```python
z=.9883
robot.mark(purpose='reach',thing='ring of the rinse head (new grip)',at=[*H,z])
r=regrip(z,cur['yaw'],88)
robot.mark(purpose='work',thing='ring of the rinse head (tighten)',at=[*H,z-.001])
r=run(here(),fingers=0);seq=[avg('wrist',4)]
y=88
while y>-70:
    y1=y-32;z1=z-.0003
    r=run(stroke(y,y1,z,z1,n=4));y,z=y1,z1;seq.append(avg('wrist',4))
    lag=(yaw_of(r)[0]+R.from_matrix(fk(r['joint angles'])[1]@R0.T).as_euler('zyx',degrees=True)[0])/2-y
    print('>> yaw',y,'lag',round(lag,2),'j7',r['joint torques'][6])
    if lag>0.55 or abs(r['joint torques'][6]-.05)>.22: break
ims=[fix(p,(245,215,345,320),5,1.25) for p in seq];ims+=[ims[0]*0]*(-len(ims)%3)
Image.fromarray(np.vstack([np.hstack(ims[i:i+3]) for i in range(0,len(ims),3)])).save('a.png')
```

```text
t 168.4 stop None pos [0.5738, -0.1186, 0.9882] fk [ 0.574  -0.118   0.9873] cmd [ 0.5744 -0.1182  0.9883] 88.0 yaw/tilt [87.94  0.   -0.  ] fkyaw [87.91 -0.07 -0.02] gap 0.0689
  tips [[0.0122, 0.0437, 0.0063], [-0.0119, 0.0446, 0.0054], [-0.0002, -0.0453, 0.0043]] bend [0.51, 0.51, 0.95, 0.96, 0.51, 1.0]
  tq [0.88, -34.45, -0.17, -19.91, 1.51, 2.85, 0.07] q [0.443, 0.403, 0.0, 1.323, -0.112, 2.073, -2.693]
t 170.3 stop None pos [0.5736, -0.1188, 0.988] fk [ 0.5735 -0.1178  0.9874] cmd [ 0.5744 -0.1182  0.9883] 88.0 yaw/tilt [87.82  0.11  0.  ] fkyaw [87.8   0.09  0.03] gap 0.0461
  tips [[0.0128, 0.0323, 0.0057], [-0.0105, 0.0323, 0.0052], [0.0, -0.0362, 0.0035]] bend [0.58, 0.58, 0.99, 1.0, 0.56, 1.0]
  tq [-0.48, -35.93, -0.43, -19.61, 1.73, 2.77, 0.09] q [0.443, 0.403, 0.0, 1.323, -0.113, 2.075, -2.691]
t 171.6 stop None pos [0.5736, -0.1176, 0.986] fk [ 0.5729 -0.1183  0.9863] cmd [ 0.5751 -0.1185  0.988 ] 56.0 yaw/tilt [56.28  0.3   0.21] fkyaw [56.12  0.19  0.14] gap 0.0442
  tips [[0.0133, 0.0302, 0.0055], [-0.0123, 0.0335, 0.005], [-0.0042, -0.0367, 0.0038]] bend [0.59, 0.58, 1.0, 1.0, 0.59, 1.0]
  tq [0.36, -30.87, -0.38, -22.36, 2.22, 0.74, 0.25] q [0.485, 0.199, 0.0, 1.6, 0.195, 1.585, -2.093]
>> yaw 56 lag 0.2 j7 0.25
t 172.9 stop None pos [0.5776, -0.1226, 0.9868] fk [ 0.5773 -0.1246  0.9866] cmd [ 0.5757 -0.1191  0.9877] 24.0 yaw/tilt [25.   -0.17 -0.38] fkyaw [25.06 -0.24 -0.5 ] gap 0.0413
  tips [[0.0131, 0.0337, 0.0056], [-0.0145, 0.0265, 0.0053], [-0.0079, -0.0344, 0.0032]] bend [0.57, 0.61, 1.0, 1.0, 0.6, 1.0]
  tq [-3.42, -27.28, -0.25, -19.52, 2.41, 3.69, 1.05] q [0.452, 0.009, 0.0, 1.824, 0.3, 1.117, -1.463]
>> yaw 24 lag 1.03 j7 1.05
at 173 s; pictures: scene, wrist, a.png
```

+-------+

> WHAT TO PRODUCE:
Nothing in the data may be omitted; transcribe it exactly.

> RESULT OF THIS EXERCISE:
```python
z=.9883
robot.mark(purpose='reach',thing='ring of the rinse head (new grip)',at=[*H,z])
r=regrip(z,cur['yaw'],88)
robot.mark(purpose='work',thing='ring of the rinse head (tighten)',at=[*H,z-.001])
r=run(here(),fingers=0);seq=[avg('wrist',4)]
y=88
while y>-70:
    y1=y-32;z1=z-.0003
    r=run(stroke(y,y1,z,z1,n=4));y,z=y1,z1;seq.append(avg('wrist',4))
    lag=(yaw_of(r)[0]+R.from_matrix(fk(r['joint angles'])[1]@R0.T).as_euler('zyx',degrees=True)[0])/2-y
    print('>> yaw',y,'lag',round(lag,2),'j7',r['joint torques'][6])
    if lag>0.55 or abs(r['joint torques'][6]-.05)>.22: break
ims=[fix(p,(245,215,345,320),5,1.25) for p in seq];ims+=[ims[0]*0]*(-len(ims)%3)
Image.fromarray(np.vstack([np.hstack(ims[i:i+3]) for i in range(0,len(ims),3)])).save('a.png')
```

```text
t 168.4 stop None pos [0.5738, -0.1186, 0.9882] fk [ 0.574  -0.118   0.9873] cmd [ 0.5744 -0.1182  0.9883] 88.0 yaw/tilt [87.94  0.   -0.  ] fkyaw [87.91 -0.07 -0.02] gap 0.0689
  tips [[0.0122, 0.0437, 0.0063], [-0.0119, 0.0446, 0.0054], [-0.0002, -0.0453, 0.0043]] bend [0.51, 0.51, 0.95, 0.96, 0.51, 1.0]
  tq [0.88, -34.45, -0.17, -19.91, 1.51, 2.85, 0.07] q [0.443, 0.403, 0.0, 1.323, -0.112, 2.073, -2.693]
t 170.3 stop None pos [0.5736, -0.1188, 0.988] fk [ 0.5735 -0.1178  0.9874] cmd [ 0.5744 -0.1182  0.9883] 88.0 yaw/tilt [87.82  0.11  0.  ] fkyaw [87.8   0.09  0.03] gap 0.0461
  tips [[0.0128, 0.0323, 0.0057], [-0.0105, 0.0323, 0.0052], [0.0, -0.0362, 0.0035]] bend [0.58, 0.58, 0.99, 1.0, 0.56, 1.0]
  tq [-0.48, -35.93, -0.43, -19.61, 1.73, 2.77, 0.09] q [0.443, 0.403, 0.0, 1.323, -0.113, 2.075, -2.691]
t 171.6 stop None pos [0.5736, -0.1176, 0.986] fk [ 0.5729 -0.1183  0.9863] cmd [ 0.5751 -0.1185  0.988 ] 56.0 yaw/tilt [56.28  0.3   0.21] fkyaw [56.12  0.19  0.14] gap 0.0442
  tips [[0.0133, 0.0302, 0.0055], [-0.0123, 0.0335, 0.005], [-0.0042, -0.0367, 0.0038]] bend [0.59, 0.58, 1.0, 1.0, 0.59, 1.0]
  tq [0.36, -30.87, -0.38, -22.36, 2.22, 0.74, 0.25] q [0.485, 0.199, 0.0, 1.6, 0.195, 1.585, -2.093]
>> yaw 56 lag 0.2 j7 0.25
t 172.9 stop None pos [0.5776, -0.1226, 0.9868] fk [ 0.5773 -0.1246  0.9866] cmd [ 0.5757 -0.1191  0.9877] 24.0 yaw/tilt [25.   -0.17 -0.38] fkyaw [25.06 -0.24 -0.5 ] gap 0.0413
  tips [[0.0131, 0.0337, 0.0056], [-0.0145, 0.0265, 0.0053], [-0.0079, -0.0344, 0.0032]] bend [0.57, 0.61, 1.0, 1.0, 0.6, 1.0]
  tq [-3.42, -27.28, -0.25, -19.52, 2.41, 3.69, 1.05] q [0.452, 0.009, 0.0, 1.824, 0.3, 1.117, -1.463]
>> yaw 24 lag 1.03 j7 1.05
at 173 s; pictures: scene, wrist, a.png
```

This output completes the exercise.